La difficulté
C’est difficile de savoir quoi dire parce que les choses sont si consternantes qu’on en vient à douter que quelque chose puisse être dit – mécaniquement on se trouve à devoir se positionner, à choisir entre l’indignation permanente et l’analyse narquoise de ceux à qui on ne la fait pas, tels des journalistes politiques. Ou bien on a tellement peur d’être pris en défaut ou simplement d’entendre l’autre dire une connerie impardonnable qu’on préfère se taire et parler d’autre chose, et c’est parfaitement délirant comme choix parce qu’on se retrouve en permanence avec l’horreur béante qui avale toutes les conversations anodines parce qu’on sait bien que ce dont on parle et ce qui nous préoccupe sont deux choses qui ont cessé de coïncider il y a des mois ou des années déjà. Alors à la place on prend l’apéro et on rit comme des hyènes en se lisant les headlines du jour, parce que franchement quelle différence en termes de résultats ?
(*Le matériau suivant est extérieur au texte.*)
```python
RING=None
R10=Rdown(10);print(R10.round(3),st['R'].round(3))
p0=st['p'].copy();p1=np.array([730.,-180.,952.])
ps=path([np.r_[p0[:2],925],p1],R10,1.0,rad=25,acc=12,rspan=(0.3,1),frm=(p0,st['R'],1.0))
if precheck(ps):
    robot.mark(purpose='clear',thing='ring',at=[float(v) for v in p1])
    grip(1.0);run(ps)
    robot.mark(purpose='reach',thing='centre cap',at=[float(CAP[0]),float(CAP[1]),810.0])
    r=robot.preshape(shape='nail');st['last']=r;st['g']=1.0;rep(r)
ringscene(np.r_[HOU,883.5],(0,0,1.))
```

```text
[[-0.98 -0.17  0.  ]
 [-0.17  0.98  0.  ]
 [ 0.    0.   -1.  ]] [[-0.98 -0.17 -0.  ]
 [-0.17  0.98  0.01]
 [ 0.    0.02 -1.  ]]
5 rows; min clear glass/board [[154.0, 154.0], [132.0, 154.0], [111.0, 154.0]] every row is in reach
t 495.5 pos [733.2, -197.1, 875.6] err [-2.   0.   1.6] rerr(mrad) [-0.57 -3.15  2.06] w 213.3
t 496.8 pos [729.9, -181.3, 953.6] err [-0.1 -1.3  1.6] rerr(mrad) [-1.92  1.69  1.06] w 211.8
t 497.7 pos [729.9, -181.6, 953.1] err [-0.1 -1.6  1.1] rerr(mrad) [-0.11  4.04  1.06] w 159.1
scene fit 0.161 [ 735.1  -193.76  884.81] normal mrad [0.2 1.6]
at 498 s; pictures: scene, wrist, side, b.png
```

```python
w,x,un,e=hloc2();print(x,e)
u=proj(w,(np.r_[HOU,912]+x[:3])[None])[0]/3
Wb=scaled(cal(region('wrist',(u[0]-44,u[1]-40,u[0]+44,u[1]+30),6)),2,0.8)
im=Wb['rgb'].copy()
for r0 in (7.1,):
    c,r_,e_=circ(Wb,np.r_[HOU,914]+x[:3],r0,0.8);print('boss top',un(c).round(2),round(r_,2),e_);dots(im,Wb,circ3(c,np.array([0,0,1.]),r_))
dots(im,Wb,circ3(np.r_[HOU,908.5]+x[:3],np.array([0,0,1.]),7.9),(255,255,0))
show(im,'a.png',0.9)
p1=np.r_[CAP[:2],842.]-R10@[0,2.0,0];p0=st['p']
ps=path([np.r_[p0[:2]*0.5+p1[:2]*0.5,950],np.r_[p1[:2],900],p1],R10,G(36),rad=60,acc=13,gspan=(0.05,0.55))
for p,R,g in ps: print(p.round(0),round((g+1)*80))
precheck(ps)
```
Pendant ce temps la police – épuisée, souvenez-vous, surmenée par tous ces matraquages, la police qui avait besoin de vacances pour éviter la multiplication des bavures – la police, disais-je, patrouille sur les plages pour contrôler la tenue vestimentaire des vacanciers – et puis vous savez bien tout le reste, mais en lieu et place d’une analyse, j’ai l’impression d’entendre chaque jour parler de la Résistance, des Droits de l’homme, de l’Universalité, etc., au point que je me demande ce qu’on fera quand tous les Résistants seront claqués, tels des poilus, vers qui on se tournera, qui nous servira alors de caution ou de boussole. L’autre jour un ami a tenté de m’expliquer que si, le Front national ce serait nettement plus grave que ce qu’on a maintenant. On verra bien.
D’ici là j’aimerais trouver des mots pour dire ce qui se passe, ce que ça fait, ce qui vient. Mais pour l’instant c’est difficile.